Além de dar falsas esperanças à população, a medida adotada pelo presidente da República cria grave problema para as Forças Armadas. Não se trata, agora, apenas de uma missão de garantia da lei e da ordem ou de recurso à Força Nacional de Segurança Pública: transferir a gestão do setor para um general de exército envolve diretamente o Exército na questão. Se o general não for bem-sucedido, terá fracassado o Exército.

Durante a ditadura militar, em 1969, quando foi implantado o "Sistema de Segurança Interna do País" (SISSEGIN), um dos maiores problemas de inteligência foi a coordenação entre a PM, a polícia civil, o Exército, a Marinha, a Aeronáutica, os órgão de informações etc. Todos queriam "mostrar serviço". Nem sempre as informações eram compartilhadas. Frequentemente, havia conflitos, choques, os órgãos "batiam cabeça", como se dizia na época. Hoje, a decretação, às pressas, da intervenção no Rio de Janeiro, corre o mesmo risco. O general Braga Netto terá como coordenar esse conjunto de corporações? Não deveria ter havido planejamento prévio mais rigoroso?

Além disso, a natureza militar do cargo do interventor significa que, no caso de eventuais e/ou supostos crimes, o julgamento se dará na Justiça militar, o que é mais um complicador. Nem todos compreenderão essa cautela, especialmente se houver – como é possível que haja – abusos contra moradores de favelas ou envolvimento de militares com corrupção.

Atribuir-se a gestão da segurança pública a um general, ao mesmo tempo em que se dá a impressão de que ele está “isento” de julgamento, é a receita acabada do erro de avaliação política: o general estará na berlinda como se fosse salvador da pátria e, portanto, responsável pelos eventuais fracassos.

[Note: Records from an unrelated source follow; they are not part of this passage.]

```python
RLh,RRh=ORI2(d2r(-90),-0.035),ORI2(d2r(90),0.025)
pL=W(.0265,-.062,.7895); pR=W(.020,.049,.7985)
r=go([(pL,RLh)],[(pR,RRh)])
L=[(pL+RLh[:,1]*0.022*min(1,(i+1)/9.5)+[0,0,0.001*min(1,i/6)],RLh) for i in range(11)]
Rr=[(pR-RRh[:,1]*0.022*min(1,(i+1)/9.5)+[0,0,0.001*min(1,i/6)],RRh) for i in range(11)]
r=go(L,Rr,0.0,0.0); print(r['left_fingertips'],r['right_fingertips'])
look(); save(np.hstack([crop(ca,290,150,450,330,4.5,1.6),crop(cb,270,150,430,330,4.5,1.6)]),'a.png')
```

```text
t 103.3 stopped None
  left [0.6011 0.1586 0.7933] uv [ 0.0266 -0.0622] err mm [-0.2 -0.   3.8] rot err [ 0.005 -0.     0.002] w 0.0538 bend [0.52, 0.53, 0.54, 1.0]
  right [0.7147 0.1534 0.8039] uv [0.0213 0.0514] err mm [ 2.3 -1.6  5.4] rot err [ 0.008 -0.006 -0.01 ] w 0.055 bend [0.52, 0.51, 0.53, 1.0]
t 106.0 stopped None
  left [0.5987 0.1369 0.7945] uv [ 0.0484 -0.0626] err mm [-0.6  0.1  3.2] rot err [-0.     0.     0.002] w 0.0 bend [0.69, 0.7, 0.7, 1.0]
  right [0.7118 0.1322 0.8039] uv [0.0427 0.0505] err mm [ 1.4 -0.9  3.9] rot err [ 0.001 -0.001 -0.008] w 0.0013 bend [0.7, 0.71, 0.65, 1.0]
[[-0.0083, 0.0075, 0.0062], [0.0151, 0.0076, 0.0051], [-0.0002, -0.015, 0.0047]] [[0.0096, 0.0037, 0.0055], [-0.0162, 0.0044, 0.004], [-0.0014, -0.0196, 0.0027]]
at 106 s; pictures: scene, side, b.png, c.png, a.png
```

Ademais, como a intervenção é medida extrema, no caso de (previsível) fracasso, o que poderá ser feito depois? Decretar-se o Estado de Defesa? O Estado de Sítio?

Não se trata de desconhecer a crise de segurança pública que afeta o Rio de Janeiro. O que preocupa é o uso irresponsável da Constituição, a banalização da intervenção federal, seu suposto uso político – como tudo está a indicar.

O decreto de Temer é irresponsável e, mais que isso, inconstitucional. Irresponsável porque não se trata apendicite com cirurgia neurológica, não se resolve engarrafamento na Linha Vermelha decretando-se Estado de Sítio, nem se pode usar a Constituição para conveniências políticas. É inconstitucional porque não há, no Rio de Janeiro, grave comprometimento da ordem pública.

A história republicana brasileira é marcada por inúmeras violências à ordem constitucional: além dos golpes de Estado, têm sido muitos os momentos nos quais a sociedade vem sendo complacente com atalhos e desvios. Tivemos quatro impeachments duvidosos (ninguém lembra de Carlos Luz e de Café Filho em 1955...), vários planos econômicos com medidas inconstitucionais e muitas outras iniciativas que podem ser caracterizadas como “ – Agora vai! É um pouco ilegal, mas vale à pena...” A isso chamo de utopia autoritária brasileira. Temos de romper com essa tradição da história política de nosso país.

O decreto de Michel Temer talvez seja um dos sintomas mais graves dessa nefasta tradição.